The two phenomena are related. Competitively priced energy is essential for robust economic growth. By the 1990s, with Arthur Scargill well beaten and privatisations accomplished in the previous decade, Britain had achieved a good and secure energy mix on the “gas to nuclear” track, rendered more efficient by letting price signals drive changes. Natural gas is a fossil fuel, but a relatively clean one. Today our energy system is expensive, creaky, insecure, teetering on the edge of serious power cuts and, since the invasion of Ukraine, vulnerable to the malevolence of Vladimir Putin.

If you survey this history, two thoughts arise. One is the uniformity of error across the political spectrum. How was it that most people in all main parties thought they had to think the same things about the complicated and uncertain subject of climate change? Why did they unquestioningly accept ideas like the uniformity of “the science”, the concept of “emergency” in relation to policy, or the ability of governments, rather than businesses and consumers, to make the most efficient choices?

In particular, why did the post-Brexit Tories not take the opportunity to develop an energy policy that catered for Britain’s needs rather than trying to lead the global COP-out from reality?

The other thought – and this is addressed especially to Sir Keir and his party – is “What about the workers?”. Labour, as its name suggests, was founded for the political representation of those who work. The whole climate-change caravanserai of international panels and world leaders gathering at summits to issue edicts and rebukes could have been expressly designed to exclude the wishes of the workers from their considerations.

I come back to Rupert Darwall’s point that net-zero obsessions coincide with the credit crunch, financial strains and slow growth. This combination is the path to relative poverty – not for our leaders, of course, but for most people who vote.
 

And the drift continues....


Alberta NDP - provincial leadership candidate diametrically opposed to Charlie Angus's position.

Alberta NDP leadership candidate Rakhi Pancholi’s first campaign video has her talking proudly of Alberta’s industry with an oil rig in the background
The Edmonton MLA says it’s time to dump the consumer carbon tax.
“We have to acknowledge that we have not brought the public along with us on that issue and it may be time to move beyond a consumer carbon price and focus more on the things that do work, like the industrial carbon pricing and other measures,” she told Ryan Jespersen on his Real Talk video show.
With nearly 70 per cent of Albertans opposing the tax, she says, it’s time to consider a made-in-Alberta solution “that may not include a consumer carbon tax.

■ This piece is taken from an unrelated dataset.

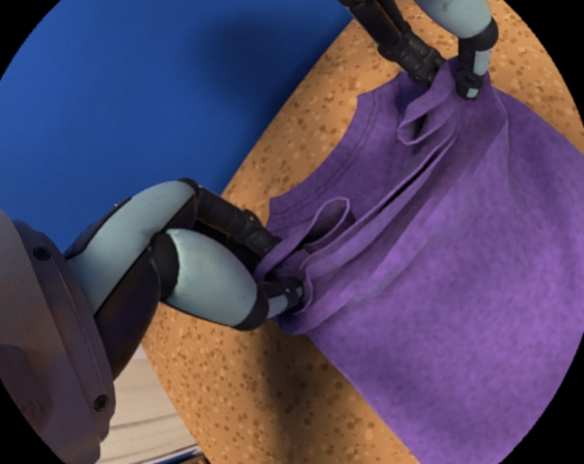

I think that’s just a reality we have to look at.
“I’ve been having many conversations with leading climate activists in our province, experts in this area, and we need to continue those conversations to say, what would that climate plan look like without a consumer carbon price.
 
Is she running for the right party?

There are lots of people of the left running away from the establishment position on climate change in the Western world. New Zealand, the UK, the EU and it several countries.
 

And the drift continues....


Alberta NDP - provincial leadership candidate diametrically opposed to Charlie Angus's position.

My understanding is that the concept of carbon taxes - taxes on fossil fuels used to cut income taxes - came from market-oriented economists as an economically efficient means of reducing carbon, over regulation, enforcement and fees on industrial emitters. Old-school leftists were against the carbon tax because they argued that the middle and lower classes shouldn’t be paying for industry’s externalities. Old-school leftists were never in favour of consumption taxes because they argued the burden fell on the classes that could least afford them.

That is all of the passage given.